I remember learning the
rhyme, “sticks and stones may break my bones, but words will never hurt me.” I believe that is not true. Words do matter. They are powerful and communicate a long
lasting message to those who hear them.
My morning devotion was
from Jan Richardson who shared a description of a man suffering from a brain tumor
that affected his speech. This man was
able to randomly articulate words and Jan reflected that perhaps these words “Blessing,
blest, grace, friends, church, my voice, your voice” were words that he regularly used in life and thus
provided a definition of his life. She
then said,
“I find myself wondering:
if I were able to speak only the words that I had used most often in my life,
which ones would come to the surface? Which words would I remember best? Or
perhaps the question is, which words would remember me best, finding their way
to me because I loved them and used them so frequently?”
The devotion has
challenged me to think of the words I commonly use and what they might convey
about me. I would hope these would be
words like “love, grace, inclusion, promise, hope, and life.” And yet, I fear, that to my family the words, “no,
stop, be nice, don’t, not now, come here, and hurry up” are some of the words
frequently heard. These are totally
opposite sets of words. One set of
these words opens opportunity and creates space; while the other closes and shut
downs.
I think of the words the
church uses. My own denomination has a
slogan, “open hearts, open minds, open doors.”

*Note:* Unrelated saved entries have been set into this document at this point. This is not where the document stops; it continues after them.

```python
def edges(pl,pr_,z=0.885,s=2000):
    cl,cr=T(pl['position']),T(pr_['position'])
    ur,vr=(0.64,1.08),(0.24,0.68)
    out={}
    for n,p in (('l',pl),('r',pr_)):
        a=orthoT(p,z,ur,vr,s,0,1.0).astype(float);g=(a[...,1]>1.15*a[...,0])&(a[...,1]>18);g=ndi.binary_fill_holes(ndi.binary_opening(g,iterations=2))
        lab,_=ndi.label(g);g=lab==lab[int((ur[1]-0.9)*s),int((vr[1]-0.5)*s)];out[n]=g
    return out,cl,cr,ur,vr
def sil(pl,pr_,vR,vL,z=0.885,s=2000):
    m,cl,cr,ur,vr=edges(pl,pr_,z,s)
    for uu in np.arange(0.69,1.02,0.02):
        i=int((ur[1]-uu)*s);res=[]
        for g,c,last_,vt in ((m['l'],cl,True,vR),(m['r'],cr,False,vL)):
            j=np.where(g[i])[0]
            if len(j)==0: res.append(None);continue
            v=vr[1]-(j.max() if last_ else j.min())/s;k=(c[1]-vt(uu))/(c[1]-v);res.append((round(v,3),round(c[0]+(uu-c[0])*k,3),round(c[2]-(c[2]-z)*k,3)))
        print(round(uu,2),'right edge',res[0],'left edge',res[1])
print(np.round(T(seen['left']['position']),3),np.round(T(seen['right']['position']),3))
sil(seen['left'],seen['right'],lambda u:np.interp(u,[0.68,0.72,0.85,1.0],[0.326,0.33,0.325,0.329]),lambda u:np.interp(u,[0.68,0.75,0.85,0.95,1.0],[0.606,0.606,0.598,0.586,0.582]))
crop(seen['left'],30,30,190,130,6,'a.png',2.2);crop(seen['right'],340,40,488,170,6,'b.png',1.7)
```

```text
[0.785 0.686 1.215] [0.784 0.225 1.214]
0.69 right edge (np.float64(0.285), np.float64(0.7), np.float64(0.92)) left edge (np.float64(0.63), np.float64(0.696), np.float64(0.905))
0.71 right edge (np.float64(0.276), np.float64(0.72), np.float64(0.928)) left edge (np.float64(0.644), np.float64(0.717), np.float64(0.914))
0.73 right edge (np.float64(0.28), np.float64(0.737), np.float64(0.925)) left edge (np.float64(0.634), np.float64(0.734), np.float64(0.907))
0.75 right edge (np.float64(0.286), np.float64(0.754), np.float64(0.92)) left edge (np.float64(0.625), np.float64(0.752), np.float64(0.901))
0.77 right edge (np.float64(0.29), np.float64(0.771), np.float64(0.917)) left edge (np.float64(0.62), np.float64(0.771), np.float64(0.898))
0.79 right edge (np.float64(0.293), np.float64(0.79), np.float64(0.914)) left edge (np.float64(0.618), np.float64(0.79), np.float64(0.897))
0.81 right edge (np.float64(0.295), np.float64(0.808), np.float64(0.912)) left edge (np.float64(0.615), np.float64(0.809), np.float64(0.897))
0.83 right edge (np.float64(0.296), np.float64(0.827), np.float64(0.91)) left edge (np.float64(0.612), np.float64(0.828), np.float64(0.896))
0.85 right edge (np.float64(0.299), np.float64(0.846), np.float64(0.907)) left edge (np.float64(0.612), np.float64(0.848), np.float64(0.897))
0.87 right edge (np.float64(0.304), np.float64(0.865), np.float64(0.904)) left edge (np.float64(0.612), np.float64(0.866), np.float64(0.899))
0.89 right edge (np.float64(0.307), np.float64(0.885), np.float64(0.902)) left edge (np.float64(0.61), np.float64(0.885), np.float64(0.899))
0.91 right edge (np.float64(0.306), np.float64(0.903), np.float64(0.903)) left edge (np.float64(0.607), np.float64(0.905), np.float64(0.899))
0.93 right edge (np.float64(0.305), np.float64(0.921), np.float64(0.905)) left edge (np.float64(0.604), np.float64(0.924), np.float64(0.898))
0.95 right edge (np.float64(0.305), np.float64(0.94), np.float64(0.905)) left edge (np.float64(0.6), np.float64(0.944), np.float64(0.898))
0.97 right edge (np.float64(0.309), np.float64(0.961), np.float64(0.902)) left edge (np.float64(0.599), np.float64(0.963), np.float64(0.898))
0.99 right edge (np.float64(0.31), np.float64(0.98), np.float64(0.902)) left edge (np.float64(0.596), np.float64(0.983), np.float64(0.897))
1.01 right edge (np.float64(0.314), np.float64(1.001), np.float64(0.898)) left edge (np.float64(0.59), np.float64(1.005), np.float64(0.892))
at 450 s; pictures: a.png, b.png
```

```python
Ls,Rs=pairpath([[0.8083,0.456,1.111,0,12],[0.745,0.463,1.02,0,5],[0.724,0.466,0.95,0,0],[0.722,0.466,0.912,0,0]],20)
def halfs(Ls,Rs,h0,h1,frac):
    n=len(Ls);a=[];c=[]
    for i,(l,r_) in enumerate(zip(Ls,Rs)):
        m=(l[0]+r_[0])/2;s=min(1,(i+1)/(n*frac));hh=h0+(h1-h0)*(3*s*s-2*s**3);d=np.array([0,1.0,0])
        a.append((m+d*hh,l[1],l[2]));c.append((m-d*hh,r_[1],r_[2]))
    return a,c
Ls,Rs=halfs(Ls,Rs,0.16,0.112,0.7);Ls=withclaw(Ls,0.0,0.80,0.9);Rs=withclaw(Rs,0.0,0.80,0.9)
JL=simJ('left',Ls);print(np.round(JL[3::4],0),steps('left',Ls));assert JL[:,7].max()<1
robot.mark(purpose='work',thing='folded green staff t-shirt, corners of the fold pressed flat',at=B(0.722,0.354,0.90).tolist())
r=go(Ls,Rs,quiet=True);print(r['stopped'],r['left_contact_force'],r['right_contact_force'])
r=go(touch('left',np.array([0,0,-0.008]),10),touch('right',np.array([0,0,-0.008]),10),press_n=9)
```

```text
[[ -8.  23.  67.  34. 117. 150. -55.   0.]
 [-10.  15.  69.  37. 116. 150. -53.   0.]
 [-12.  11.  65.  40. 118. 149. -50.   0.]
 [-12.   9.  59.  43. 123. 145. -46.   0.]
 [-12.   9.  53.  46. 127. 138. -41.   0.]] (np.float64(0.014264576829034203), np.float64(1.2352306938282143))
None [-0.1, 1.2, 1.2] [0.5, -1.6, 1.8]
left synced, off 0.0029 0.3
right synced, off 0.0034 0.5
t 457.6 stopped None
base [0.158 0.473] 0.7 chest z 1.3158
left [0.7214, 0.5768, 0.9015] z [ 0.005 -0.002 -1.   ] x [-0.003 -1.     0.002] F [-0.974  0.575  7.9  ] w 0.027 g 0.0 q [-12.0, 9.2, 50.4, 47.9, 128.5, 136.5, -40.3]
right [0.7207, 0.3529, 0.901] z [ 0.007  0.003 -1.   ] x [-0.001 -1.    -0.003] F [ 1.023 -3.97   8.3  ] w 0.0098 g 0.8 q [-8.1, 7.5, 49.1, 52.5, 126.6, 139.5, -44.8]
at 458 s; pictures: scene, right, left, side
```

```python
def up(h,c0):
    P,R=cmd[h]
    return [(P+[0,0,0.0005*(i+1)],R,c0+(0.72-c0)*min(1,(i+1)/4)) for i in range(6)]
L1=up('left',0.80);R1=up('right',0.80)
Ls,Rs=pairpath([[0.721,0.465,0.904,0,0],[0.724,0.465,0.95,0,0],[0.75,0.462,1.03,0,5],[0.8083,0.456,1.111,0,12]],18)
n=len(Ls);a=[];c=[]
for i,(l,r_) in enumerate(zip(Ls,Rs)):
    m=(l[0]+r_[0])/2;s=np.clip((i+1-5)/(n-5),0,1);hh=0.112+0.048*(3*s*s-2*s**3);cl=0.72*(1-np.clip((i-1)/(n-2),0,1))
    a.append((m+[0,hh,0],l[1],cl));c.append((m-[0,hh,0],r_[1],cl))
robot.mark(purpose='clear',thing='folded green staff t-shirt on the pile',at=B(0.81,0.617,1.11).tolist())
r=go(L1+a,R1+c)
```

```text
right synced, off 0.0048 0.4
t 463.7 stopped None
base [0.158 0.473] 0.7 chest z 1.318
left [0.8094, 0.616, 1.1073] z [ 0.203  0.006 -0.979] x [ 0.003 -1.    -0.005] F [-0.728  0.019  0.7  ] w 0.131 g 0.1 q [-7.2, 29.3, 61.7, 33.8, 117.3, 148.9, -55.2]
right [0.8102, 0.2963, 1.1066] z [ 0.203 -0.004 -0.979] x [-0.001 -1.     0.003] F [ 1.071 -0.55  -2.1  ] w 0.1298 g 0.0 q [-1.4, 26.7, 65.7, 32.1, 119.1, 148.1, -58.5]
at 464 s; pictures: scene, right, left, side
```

And yet some hear, “no, we’ve never done it that way,” “stop running in the
sanctuary,” “don’t show-up dressed like that,” “you’re not welcome come here.” Again, two opposite sets of words spoken by the church.
I realize I must continue to correct my children, and yet I can find ways for my words to reflect my
heart. And my heart deeply cries out, “love,
grace, inclusion, promise, hope, and life.”
I hope these are the words that find their way out of my mouth.